There are 2 points $(-1,27)$ and $(2,0)$ for which the tangents there are parallel to the $x-$axis.

#### Work Step by Step

$$y=2x^3-3x^2-12x+20$$
1) First, find the derivative of $y$: $$y'=2\times3x^2-3\times2x-12+0$$ $$y'=6x^2-6x-12=6(x^2-x-2)$$
2) All the tangents being parallel to the $x-$axis, or in other words, horizontal tangents, have zero slopes.

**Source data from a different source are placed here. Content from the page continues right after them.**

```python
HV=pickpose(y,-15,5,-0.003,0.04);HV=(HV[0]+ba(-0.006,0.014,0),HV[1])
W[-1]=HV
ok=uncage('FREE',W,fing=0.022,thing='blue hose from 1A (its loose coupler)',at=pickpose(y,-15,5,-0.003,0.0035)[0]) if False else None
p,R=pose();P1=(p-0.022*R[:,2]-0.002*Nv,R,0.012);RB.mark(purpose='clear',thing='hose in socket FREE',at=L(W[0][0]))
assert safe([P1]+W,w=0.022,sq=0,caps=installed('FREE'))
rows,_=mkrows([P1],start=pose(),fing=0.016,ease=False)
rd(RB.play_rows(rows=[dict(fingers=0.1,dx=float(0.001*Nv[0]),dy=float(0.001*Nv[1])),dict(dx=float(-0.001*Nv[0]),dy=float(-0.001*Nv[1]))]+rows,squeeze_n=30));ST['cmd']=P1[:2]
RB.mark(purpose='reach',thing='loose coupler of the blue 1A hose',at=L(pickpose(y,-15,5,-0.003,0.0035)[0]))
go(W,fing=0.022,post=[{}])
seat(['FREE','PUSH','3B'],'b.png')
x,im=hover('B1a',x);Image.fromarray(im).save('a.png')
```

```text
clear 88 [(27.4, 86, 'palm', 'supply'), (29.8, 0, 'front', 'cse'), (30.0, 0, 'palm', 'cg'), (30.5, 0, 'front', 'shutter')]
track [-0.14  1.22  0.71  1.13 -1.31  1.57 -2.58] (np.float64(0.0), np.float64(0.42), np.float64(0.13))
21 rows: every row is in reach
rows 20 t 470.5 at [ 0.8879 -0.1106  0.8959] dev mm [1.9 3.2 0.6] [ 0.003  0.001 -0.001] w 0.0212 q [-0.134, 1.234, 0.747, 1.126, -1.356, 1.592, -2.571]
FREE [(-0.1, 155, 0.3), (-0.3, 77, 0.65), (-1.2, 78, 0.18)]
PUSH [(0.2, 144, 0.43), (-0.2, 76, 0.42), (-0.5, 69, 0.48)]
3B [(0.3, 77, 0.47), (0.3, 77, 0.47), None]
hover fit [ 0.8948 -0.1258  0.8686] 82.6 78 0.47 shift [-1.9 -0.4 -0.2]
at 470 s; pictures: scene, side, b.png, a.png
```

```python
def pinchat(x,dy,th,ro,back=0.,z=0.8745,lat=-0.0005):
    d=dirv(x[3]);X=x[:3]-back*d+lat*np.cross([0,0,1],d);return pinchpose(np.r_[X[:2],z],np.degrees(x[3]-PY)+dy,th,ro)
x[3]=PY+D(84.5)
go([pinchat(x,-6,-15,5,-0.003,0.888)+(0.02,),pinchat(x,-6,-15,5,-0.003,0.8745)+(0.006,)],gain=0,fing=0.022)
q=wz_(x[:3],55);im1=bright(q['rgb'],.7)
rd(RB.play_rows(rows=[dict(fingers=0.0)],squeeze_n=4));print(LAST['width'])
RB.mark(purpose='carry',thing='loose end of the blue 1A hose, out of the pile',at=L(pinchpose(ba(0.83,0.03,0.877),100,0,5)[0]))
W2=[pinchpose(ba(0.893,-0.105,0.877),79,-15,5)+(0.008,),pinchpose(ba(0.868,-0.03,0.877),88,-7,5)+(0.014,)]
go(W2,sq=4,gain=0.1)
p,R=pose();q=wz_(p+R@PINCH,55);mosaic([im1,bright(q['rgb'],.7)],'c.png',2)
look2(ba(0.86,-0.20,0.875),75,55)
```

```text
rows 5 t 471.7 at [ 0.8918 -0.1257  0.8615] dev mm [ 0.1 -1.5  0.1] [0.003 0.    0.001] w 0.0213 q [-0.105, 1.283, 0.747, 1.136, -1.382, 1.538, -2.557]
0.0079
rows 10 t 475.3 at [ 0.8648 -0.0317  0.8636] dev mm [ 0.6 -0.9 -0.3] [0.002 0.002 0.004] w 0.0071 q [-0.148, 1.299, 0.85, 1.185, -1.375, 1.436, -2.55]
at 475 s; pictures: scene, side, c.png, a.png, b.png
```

This means we will see if there are any values of $x$ for which $y'=0$ or not; these values of $x$ represent points where the tangents are horizontal.
$$y'=0$$ $$6(x^2-x-2)=0$$ $$x^2-x-2=0$$ $$(x+1)(x-2)=0$$ $$x=-1\hspace{1cm}\text{or}\hspace{1cm}x=2$$
- For $x=-1$: $$y=2(-1)^3-3(-1)^2-12(-1)+20$$ $$=2(-1)-3(1)+12+20$$ $$=-2-3+32=27$$
- For $x=2$: $$y=2(2)^3-3(2)^2-12(2)+20$$ $$=2^4-3(4)-24+20$$ $$=16-12-4=0$$
Therefore, there are 2 points $(-1,27)$ and $(2,0)$ for which the tangents there are parallel to the $x-$axis.